Baru saja Wildan akan bergabung dengan keramaian, tapi seorang panitia menahannya. Katanya seorang bintang tamu tidak boleh kemana-mana tanpa pengawasan. Takut terjadi sesuatu yang kurang mengenakkan.
Akhirnya setelah melalui negosiasi yang cukup sulit, Wildan tetap diperbolehkan melihat cheers tampil. Dengan syarat, melalui backstage. Awalnya Wildan ingin protes, tapi melihat wajah lelah si panitia, ia jadi tidak tega.
Musik pengiring sudah dimainkan, para anggota cheers juga mulai berlari kecil memasuki tempat tampil. Pakaian mereka bukan seragam seperti biasa, tapi kaus polos warna-warni dengan bawahan denim. Sederhana, tapi lucu.
Mata Wildan berbinar setelah menemukan seseorang yang ia cari. Seseorang yang sebelumnya lewat ruangan basecamp nya. Seseorang yang tadi berebut gliter untuk menghias wajahnya.
Wildan tidak selugu itu. Wildan tau kalau sekarang ia sedang jatuh pada pesonanya. Pesona anak sekolah menengah atas.
Wildan jatuh pada senyum gadis itu. Senyum yang sangat manis walaupun ia menahan beban temannya di atas. Bias jingga senja mempercantik wajahnya, memperjelas tulang pipi berhias gliter. Baju birunya terlihat sedikit longgar, tapi tampak pas untuk tubuh mungilnya. Wildan benar-benar sudah jatuh.

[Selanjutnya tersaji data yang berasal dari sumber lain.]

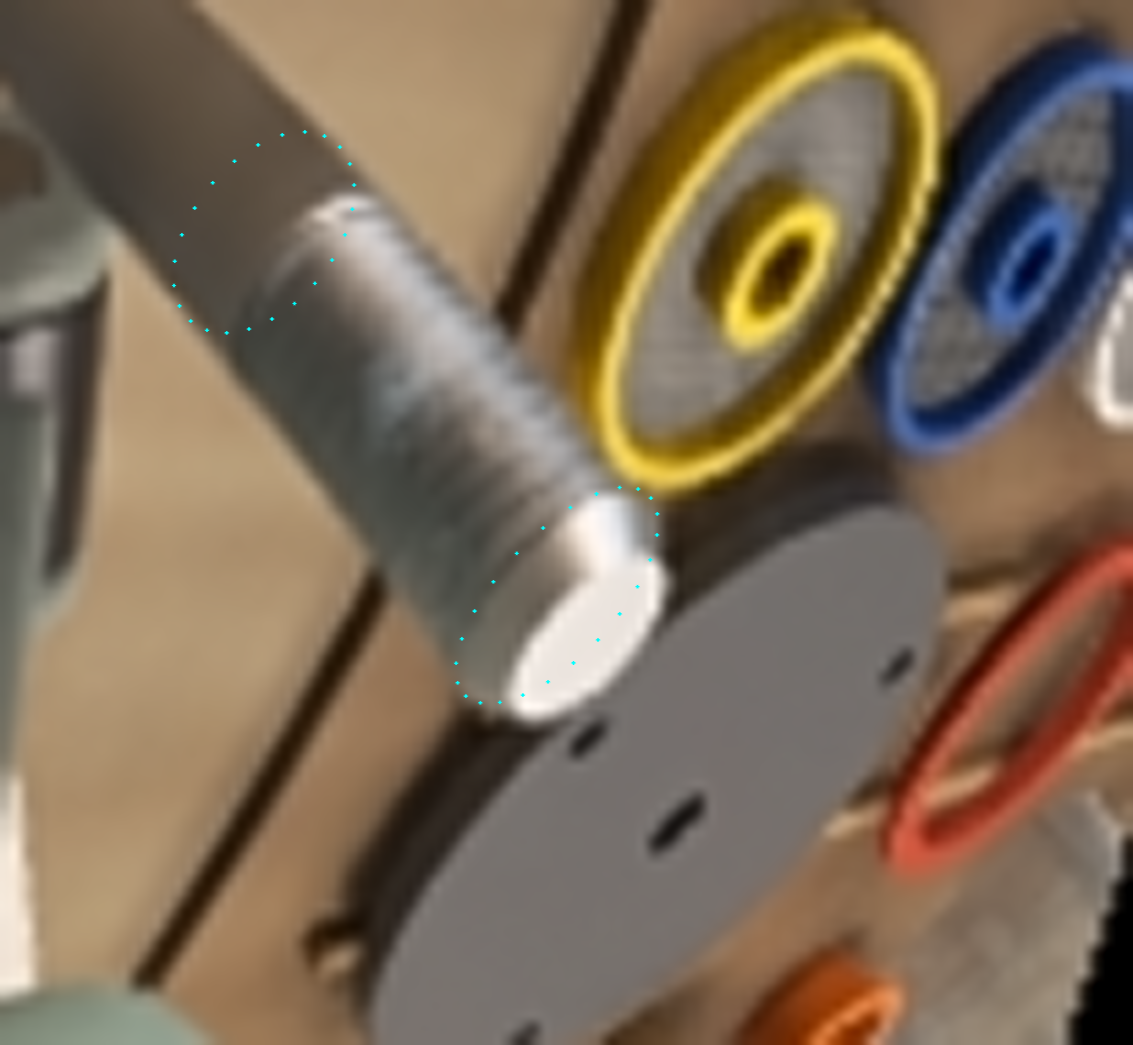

Di saat ia sedang asik mengagumi, Brian mengejutkannya. Tapi ia tidak bisa kesal. Setelah menoleh sebentar, ia kembali memperhatikan si gadisnya.
"Bri?"
Mulutnya memanggil Brian, tapi matanya masih fokus pada si gadis yang kini diangkat oleh temannya.
"Itu," Wildan menunjuk gadisnya, "yang pake baju biru lucu"
Senyumnya merekah seiring si gadis yang juga tersenyum. Ia tidak peduli jika Brian memandangnya aneh. Ia sengaja menunjukkan gadisnya pada Brian, setelah ini pada temannya yang lain, kalau perlu kepada seisi semesta. Itu gadisnya, gadis yang membuatnya jatuh cinta kembali sekian lama.